A Snohomish County warehouse, full of machines making metal sandwiches out of tiny, microscopic layers of material, is not the typical place you’d expect major oil companies to be investing millions of dollars.

But industry giants are throwing millions behind Seattle-based Modumetal, which is creating a new class of metal, and testing stronger, less corrosive nuts and bolts with oil customers.

The company has raised a financing round of about $33.5 million, according to an SEC filing. The round was led by Peter Thiel’s venture-capital firm Founders Fund, with participation from oil giants, including BP Ventures, Chevron Technology Ventures and ConocoPhillips.

Modumetal has deep connections to the oil and gas industry because of its core product — a process that creates a metal designed to be more corrosion-resistant, stronger and longer lasting than traditional metals, such as steel and aluminum.

Modumetal nuts and bolts are priced similarly to those made of other metals, CEO Christina Lomasney said, but are made to last eight times as long.

“That means bridges that can last longer, cars that are lighter and engines that can run hotter,” she said.

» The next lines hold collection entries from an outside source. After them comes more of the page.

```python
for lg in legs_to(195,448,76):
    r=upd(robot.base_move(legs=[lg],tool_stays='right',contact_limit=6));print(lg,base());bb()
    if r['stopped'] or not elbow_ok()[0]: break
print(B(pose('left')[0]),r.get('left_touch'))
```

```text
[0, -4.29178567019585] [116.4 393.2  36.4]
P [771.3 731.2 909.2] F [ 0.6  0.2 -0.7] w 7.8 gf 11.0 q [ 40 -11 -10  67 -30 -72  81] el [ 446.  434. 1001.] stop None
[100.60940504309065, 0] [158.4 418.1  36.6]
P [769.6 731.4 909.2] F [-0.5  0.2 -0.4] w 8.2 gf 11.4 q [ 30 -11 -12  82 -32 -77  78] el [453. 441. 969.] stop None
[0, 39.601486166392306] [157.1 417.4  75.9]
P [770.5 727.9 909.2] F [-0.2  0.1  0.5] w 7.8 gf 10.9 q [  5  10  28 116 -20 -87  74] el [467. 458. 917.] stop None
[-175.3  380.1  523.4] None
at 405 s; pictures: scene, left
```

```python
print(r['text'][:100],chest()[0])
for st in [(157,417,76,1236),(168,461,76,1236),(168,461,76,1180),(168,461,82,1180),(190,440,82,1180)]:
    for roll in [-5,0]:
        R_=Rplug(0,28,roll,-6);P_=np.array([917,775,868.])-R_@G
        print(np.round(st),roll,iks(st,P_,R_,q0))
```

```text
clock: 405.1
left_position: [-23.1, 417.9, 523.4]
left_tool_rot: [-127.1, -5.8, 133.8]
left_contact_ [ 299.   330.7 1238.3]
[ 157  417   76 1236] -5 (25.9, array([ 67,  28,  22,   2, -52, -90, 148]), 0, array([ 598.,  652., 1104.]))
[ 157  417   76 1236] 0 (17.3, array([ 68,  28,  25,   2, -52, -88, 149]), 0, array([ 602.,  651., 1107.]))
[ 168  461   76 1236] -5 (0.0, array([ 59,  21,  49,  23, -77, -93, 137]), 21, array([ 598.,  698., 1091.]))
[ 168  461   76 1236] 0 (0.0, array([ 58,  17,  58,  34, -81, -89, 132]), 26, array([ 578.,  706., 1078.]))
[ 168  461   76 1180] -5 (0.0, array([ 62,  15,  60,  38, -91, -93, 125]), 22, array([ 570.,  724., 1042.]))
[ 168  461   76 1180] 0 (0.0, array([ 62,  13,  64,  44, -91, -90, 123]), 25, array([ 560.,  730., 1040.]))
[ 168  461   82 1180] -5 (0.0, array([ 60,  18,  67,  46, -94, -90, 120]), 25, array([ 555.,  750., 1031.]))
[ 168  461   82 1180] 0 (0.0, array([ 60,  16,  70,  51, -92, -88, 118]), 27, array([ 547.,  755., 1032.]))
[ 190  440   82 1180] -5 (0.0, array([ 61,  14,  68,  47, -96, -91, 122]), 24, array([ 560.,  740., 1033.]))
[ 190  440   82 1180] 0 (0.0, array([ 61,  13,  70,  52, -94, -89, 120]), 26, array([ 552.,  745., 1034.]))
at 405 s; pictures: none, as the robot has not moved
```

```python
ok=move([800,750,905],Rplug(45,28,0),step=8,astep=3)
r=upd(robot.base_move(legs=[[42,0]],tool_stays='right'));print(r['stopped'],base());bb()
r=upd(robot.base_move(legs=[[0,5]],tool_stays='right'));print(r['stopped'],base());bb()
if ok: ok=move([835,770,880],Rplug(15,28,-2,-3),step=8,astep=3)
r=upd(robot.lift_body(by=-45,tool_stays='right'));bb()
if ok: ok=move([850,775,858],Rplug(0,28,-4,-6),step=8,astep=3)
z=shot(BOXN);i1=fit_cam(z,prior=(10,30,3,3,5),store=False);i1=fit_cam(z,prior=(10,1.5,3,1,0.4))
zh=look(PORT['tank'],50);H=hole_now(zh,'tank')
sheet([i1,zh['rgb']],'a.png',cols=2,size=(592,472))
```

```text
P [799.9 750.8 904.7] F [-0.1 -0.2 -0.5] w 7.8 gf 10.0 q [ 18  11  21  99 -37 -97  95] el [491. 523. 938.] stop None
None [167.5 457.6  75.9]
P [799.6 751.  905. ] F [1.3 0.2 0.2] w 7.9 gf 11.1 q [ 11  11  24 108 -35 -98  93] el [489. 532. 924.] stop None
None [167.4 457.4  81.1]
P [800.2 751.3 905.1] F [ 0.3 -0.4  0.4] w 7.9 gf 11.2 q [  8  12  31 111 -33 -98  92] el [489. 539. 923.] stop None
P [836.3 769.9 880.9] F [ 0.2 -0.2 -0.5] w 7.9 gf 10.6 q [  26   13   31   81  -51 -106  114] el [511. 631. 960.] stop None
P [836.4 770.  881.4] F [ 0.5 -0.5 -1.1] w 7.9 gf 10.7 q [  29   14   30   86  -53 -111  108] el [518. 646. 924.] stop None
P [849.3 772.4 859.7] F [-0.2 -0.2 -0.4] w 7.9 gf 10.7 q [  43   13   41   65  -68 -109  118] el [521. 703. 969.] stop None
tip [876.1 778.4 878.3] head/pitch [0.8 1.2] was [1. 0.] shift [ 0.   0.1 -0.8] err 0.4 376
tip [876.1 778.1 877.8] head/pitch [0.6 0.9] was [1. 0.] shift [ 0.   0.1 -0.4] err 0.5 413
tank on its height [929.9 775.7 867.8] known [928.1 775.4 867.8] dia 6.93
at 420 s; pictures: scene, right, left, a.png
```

Modumetal has the backing of Steve Singh, the co-founder of Bellevue business-software developer Concur; he also is on Modumetal’s board. That may be a far cry from Singh’s software roots, but he sees big potential in Modumetal’s products.

He pointed to safer oil drilling from less corrosion and lighter, stronger vehicles.

“The real attraction is if you can deliver technology that fundamentally changes the manufacturing process. … It helps not just Modumetal’s business, it helps more broadly across the global economy,” Singh said.

For the oil industry, Modumetal’s products means oil rigs that could withstand big challenges with corrosion, an issue that has cost companies globally $2.2 trillion, Lomasney said.